When Hell Froze Over


Author: Gerber Ambassador Keith Ladzinski  Keith on Instagram


Endorphins of gratitude are filling my body, and for good reason; I can finally see base camp. It’s 2 miles out and I get a surge of energy and start skiing harder. Both of my feet are covered in blisters, most of which are bleeding and filling up my socks. It’s been 5 very long days of harsh weather during a circumnavigation of Antarctica’s Wolthat Mountain Range. Our method of transportation has been cross-country skiing and crampons when the ice was too steep and wind blown to skin across.  I’m eager to cut loose the 90 pound sled I’m been towing, to lean against the ice walls of “home” with a sip of whiskey and a warm meal. It’s Thanksgiving, 2012, and a holiday I’m unlikely to ever forget.


As I get closer to base camp I’m noticing that something looks very different, it seems smaller, and the closer I get seemingly non-existent. It doesn’t take long to realize that it’s because camp has been wiped out. Catabatic winds have ravaged our 6 foot perimeter walls burying everything we have, this isn’t good. I arrive to find Mike Libecki and Freddie Wilkinson already hard at work, digging out the broken tents and excavating anything they can salvage. It’s 9:00pm, and this night wont be over anytime soon. I’m faced with an immediate dilemma, which is to either document the event, or grab a shovel and dive in.  Rule one of being a camerman is that you know you’ve failed if you’re witnessing a key moment with your bare eyes and NOT through a lens. So I start shooting. I’m here with fellow shooter and friend Cory Richards. We’re on assignment for National Geographic and these are the moments that matter, and the truth is that these are the moments we’ve been hoping for.

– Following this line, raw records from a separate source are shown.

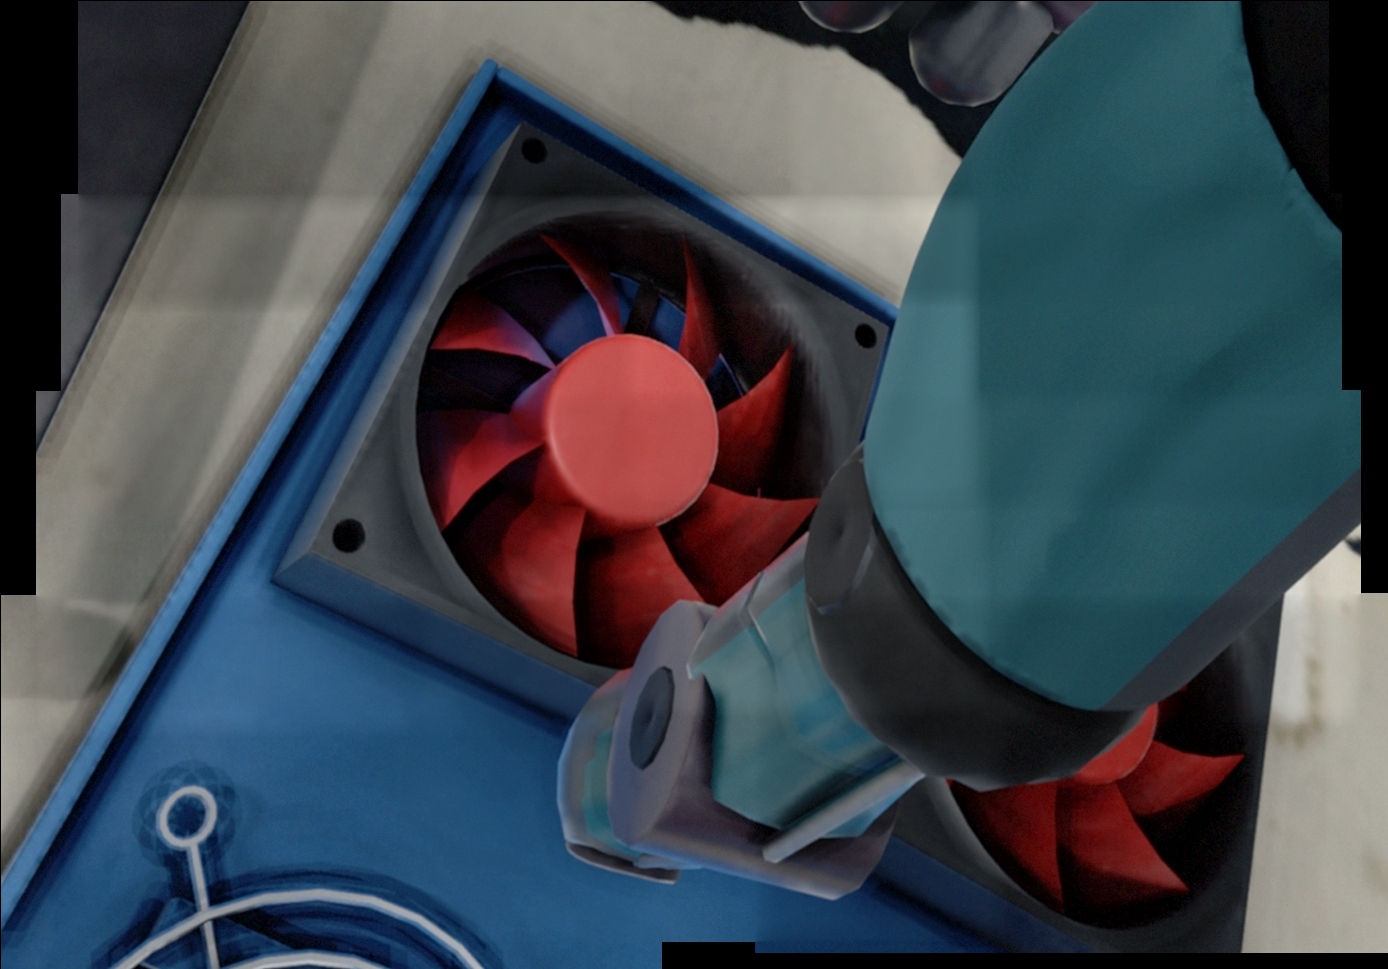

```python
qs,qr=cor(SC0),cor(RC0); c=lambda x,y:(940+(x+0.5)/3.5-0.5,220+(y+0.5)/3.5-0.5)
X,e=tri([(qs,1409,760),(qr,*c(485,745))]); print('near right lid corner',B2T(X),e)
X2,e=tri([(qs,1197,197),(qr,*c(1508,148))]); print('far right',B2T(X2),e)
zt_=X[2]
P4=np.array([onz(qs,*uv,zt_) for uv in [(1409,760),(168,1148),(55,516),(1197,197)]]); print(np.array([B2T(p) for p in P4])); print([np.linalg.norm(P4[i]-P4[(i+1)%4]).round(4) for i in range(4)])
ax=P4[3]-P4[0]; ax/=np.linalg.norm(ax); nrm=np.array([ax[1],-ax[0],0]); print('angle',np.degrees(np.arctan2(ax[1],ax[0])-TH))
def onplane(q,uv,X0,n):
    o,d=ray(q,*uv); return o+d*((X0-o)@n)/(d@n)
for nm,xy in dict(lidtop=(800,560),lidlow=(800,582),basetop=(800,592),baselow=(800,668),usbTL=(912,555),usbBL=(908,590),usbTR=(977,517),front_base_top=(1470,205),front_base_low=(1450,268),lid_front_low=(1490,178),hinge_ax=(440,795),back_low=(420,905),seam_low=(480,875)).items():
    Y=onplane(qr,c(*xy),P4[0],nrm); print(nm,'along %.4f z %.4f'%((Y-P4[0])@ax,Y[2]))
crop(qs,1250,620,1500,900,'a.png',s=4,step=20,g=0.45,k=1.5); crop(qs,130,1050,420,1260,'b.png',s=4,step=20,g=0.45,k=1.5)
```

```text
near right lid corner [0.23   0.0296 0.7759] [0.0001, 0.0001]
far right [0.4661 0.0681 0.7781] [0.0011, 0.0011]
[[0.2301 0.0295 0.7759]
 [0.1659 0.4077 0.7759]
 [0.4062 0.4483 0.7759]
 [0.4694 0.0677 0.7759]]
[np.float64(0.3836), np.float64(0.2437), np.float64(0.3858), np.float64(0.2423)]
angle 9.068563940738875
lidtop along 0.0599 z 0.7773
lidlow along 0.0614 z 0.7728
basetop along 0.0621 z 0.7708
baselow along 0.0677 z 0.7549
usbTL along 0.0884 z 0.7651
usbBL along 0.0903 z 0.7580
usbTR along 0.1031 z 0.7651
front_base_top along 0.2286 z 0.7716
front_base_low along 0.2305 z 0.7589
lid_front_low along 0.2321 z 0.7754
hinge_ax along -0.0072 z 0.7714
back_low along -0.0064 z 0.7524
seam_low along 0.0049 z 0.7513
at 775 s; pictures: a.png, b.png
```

It isn’t long until the cameras are put away and we all attack our personal archeology assignment, digging up the necessary, rebuilding walls as quickly as possible and finding the necessary supplies, one of which is a bottle of whiskey. We all take a couple pulls and laugh about what just happened. With 30 more days ahead I know that this is a taste on my palette that I’m going to be getting used to. It’s Antarctica after all; unforgiving and unexplored. It’s the adventure of a lifetime and one I’ll never forget.